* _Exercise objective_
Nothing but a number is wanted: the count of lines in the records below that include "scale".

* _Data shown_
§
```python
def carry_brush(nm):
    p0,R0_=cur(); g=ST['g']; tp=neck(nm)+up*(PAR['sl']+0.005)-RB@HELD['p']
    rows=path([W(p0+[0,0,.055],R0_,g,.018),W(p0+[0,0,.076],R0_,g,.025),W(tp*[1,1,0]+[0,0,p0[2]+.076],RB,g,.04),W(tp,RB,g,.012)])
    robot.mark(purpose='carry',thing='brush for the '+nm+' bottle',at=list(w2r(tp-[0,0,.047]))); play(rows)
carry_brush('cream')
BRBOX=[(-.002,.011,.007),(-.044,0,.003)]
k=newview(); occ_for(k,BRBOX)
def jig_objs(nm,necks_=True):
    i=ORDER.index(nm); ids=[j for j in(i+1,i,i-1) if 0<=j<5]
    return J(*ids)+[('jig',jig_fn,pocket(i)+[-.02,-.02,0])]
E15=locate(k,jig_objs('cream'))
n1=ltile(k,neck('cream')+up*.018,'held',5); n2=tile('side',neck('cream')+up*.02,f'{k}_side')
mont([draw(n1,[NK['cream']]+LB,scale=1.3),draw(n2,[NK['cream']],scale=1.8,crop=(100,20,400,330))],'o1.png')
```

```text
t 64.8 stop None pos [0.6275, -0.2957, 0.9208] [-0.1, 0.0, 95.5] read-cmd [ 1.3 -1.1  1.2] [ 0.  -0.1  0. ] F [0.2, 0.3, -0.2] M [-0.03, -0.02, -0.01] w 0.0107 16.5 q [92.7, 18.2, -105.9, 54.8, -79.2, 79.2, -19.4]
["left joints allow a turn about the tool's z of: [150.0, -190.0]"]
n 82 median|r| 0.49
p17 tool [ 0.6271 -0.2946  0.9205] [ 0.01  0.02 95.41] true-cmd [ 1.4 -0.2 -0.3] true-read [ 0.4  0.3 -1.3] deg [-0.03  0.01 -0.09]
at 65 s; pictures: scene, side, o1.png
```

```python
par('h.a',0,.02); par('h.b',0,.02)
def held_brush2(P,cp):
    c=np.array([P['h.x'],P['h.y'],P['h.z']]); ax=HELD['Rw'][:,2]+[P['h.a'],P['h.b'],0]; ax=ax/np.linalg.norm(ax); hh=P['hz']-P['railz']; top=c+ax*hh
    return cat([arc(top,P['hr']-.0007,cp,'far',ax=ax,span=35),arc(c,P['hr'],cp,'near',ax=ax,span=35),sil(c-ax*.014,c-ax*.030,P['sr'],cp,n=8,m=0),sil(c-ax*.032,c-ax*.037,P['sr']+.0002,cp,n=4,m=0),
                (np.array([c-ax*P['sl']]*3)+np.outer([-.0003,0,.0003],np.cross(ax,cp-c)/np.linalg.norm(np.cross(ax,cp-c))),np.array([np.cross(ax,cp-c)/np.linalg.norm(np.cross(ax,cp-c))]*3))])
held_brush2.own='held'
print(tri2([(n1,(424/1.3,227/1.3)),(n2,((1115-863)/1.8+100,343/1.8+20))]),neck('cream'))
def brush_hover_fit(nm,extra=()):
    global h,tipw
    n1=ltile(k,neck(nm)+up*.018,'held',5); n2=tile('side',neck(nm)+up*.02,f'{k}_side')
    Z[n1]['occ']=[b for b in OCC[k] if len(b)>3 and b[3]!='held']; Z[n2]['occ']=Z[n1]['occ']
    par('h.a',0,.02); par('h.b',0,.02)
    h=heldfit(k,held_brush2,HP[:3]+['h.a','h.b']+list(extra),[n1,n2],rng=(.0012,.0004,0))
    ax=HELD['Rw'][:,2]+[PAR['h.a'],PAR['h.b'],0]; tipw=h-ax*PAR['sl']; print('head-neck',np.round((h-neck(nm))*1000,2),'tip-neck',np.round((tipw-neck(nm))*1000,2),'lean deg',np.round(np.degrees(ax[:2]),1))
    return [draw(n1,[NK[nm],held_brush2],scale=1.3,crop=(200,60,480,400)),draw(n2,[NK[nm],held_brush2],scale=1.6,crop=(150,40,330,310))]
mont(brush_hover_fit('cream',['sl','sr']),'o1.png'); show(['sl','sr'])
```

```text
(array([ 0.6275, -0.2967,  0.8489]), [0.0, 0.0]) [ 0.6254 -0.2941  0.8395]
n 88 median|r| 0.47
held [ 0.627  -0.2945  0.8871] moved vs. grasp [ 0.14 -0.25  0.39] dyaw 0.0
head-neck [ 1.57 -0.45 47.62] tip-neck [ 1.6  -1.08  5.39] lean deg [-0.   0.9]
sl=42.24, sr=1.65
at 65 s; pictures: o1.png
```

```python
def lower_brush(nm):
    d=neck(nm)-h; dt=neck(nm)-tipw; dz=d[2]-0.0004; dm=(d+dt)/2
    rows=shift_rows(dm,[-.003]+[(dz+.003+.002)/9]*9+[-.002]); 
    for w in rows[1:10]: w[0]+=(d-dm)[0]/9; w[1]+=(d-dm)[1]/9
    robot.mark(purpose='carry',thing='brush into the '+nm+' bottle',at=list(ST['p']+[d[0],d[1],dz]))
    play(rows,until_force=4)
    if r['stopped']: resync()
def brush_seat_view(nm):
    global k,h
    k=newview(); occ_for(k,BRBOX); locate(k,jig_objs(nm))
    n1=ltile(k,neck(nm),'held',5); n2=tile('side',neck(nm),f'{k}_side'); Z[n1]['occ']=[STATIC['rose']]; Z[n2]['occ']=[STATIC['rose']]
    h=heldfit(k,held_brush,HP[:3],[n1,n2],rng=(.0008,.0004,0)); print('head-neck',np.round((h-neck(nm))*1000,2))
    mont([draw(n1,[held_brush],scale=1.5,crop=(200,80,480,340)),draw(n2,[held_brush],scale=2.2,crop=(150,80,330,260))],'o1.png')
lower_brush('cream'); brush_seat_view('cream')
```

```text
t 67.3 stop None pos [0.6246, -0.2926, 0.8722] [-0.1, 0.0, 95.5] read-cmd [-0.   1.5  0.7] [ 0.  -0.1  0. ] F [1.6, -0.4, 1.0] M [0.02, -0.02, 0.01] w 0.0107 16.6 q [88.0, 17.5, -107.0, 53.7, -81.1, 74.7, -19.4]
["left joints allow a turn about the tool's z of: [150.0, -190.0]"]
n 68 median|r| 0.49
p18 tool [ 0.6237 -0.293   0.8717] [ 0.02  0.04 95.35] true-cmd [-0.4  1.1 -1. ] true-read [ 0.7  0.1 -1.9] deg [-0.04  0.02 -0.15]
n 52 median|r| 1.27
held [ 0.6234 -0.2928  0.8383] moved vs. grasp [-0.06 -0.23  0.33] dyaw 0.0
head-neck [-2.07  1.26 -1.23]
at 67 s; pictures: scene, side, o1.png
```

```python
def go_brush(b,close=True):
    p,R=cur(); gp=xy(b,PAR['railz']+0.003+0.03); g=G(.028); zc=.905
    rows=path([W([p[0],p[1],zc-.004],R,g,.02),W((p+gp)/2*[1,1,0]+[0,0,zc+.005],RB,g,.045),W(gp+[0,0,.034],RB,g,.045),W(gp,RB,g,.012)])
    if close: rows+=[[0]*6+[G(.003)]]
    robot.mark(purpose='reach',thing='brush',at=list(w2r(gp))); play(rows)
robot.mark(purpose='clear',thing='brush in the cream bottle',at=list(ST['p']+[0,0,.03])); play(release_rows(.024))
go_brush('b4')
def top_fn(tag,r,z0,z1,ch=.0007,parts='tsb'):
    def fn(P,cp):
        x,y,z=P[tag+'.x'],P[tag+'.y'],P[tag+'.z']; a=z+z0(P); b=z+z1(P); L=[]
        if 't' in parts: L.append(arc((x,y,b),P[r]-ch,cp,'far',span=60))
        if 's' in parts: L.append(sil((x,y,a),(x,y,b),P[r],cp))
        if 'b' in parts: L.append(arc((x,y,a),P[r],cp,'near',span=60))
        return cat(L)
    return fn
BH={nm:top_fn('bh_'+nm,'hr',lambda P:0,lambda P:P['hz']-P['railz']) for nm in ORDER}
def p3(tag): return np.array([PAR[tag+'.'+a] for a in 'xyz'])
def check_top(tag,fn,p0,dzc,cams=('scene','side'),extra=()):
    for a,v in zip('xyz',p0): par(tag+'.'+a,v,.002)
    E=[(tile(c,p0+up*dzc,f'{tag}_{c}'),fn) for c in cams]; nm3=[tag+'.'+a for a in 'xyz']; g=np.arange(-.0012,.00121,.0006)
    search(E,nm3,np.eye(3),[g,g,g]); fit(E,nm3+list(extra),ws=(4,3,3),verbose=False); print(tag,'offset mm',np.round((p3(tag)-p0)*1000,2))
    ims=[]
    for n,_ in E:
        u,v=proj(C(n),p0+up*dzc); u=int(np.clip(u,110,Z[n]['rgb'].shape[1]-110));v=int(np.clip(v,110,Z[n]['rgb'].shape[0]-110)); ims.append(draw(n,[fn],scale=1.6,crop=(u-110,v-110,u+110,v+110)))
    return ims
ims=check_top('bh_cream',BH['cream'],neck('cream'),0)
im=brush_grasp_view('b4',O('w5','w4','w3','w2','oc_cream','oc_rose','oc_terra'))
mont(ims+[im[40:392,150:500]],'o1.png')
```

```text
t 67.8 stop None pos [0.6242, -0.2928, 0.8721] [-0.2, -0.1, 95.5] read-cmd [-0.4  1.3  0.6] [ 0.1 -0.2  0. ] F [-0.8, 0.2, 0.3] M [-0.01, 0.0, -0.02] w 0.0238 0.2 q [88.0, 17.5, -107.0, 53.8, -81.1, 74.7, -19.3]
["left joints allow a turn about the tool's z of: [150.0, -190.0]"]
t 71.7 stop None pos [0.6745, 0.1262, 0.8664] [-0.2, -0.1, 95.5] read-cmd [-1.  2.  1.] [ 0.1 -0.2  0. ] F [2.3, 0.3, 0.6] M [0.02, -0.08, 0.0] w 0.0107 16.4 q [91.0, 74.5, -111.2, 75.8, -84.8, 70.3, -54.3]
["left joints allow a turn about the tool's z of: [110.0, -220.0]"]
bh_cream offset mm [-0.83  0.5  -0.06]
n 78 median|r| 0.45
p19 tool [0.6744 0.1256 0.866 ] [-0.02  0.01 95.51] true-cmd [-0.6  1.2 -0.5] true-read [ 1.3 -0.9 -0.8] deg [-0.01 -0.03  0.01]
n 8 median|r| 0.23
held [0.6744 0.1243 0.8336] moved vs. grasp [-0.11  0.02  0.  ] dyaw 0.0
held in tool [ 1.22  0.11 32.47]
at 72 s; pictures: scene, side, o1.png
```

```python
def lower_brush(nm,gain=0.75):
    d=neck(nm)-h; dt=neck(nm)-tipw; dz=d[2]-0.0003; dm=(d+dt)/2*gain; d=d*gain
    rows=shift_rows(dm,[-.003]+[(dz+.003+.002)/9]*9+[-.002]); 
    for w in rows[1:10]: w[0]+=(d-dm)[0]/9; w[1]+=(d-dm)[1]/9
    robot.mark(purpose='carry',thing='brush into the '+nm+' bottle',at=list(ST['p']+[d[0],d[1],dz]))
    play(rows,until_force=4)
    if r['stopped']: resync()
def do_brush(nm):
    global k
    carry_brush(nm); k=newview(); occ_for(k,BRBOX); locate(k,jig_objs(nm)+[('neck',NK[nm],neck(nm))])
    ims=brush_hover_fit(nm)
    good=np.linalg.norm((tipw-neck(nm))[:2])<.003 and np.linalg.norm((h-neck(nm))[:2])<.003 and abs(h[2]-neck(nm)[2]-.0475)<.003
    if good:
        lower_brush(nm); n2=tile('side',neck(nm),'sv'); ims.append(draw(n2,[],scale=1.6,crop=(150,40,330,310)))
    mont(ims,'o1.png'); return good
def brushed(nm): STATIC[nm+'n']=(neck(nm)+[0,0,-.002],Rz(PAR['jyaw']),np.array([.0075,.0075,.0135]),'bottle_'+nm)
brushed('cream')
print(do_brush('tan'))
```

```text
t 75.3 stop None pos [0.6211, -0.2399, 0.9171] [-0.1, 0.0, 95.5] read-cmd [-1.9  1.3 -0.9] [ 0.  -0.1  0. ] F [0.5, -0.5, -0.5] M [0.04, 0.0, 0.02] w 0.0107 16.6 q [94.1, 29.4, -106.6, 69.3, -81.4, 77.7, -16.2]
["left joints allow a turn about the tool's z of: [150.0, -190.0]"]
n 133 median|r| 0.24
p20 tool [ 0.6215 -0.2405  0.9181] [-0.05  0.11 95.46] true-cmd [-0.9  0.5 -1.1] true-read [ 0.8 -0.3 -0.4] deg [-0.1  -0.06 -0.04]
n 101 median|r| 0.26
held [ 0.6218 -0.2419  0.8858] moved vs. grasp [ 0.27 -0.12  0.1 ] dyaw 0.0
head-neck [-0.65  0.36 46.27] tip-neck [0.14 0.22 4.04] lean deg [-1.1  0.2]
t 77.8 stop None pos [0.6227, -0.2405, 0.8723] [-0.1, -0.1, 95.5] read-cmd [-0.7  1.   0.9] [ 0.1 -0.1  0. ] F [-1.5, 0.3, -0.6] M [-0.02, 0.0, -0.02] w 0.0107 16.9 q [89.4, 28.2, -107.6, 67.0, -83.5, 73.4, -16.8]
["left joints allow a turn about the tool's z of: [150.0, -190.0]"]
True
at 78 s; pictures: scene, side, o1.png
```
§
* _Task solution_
5